The Three Roosevelts: Patrician Leaders Who Transformed America

 688 pages,  Grove Press; Feb.9, 2002,  $14 (Amazon)
By David Cohen
     Much has been written over the years about  Franklin Delano, Theodore and Eleanor Roosevelt. Still, it is useful to have a  new book - a big, bulky new book - that looks at the three of them together, linking and locking them as essential figures in U.S. history. "The Three Roosevelts: Patrician Leaders Who  Transformed America"  by James MacGregor Burns and Susan Dunn starts at the end of the Civil War (with Teddy, a young boy, watching the nation mourn for Lincoln) and takes us to the end of Eleanor's life almost a century later. The book delves into their personal lives but focuses more on the roles they  played in American society.

It is a portrait not just of three individuals but also of a changing concept of the value and uses of power. The authors write from a liberal perspective - they clearly support the idea of an
activist federal government - but are certainly not uncritical of their protagonists. Burns &Dunn like to weigh major actions/inactions carefully, which is one reason the book clocks in at almost 700 pages.

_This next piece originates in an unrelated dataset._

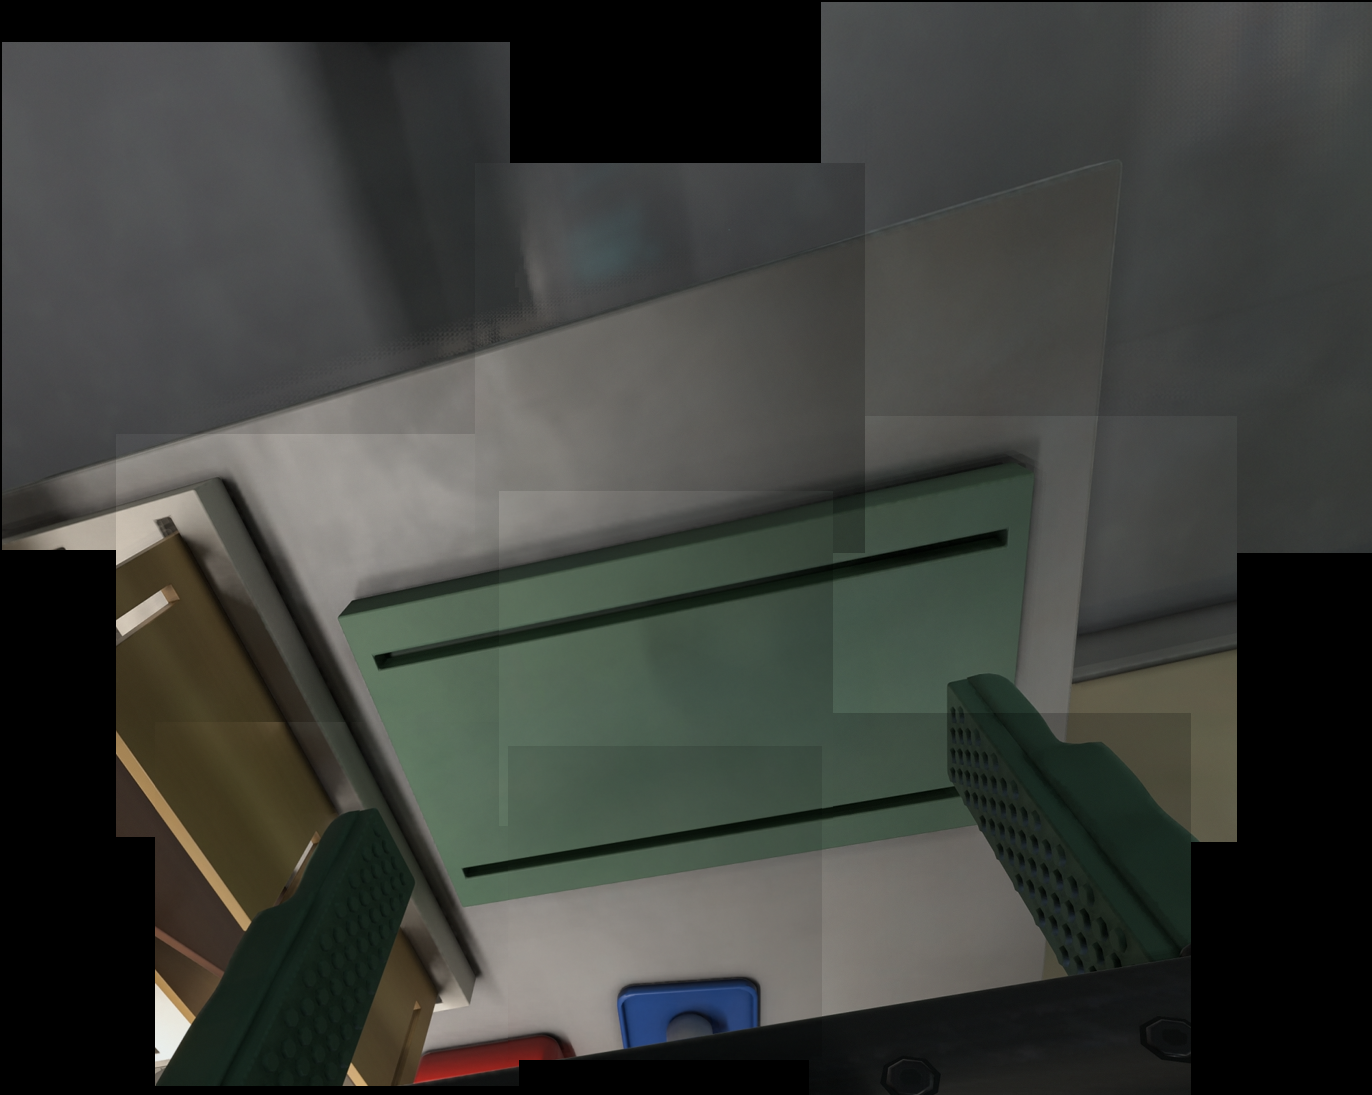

   The book doesn't break new ground, but it does demonstrate how all three evolved in the context of their family, their political parties/alliances, and their times, becoming, over the years, much different people than they originally presented to the public. In that sense, this is a book not only about what these three did to the U.S. power  structure but what the U.S. power structure did to them. All in all, it is a  valuable and interesting work.

       David Cohen of the Philadelphia Inquirer is the author of "Rugged and Enduring: The Eagles, The Browns and 5 Years of Football."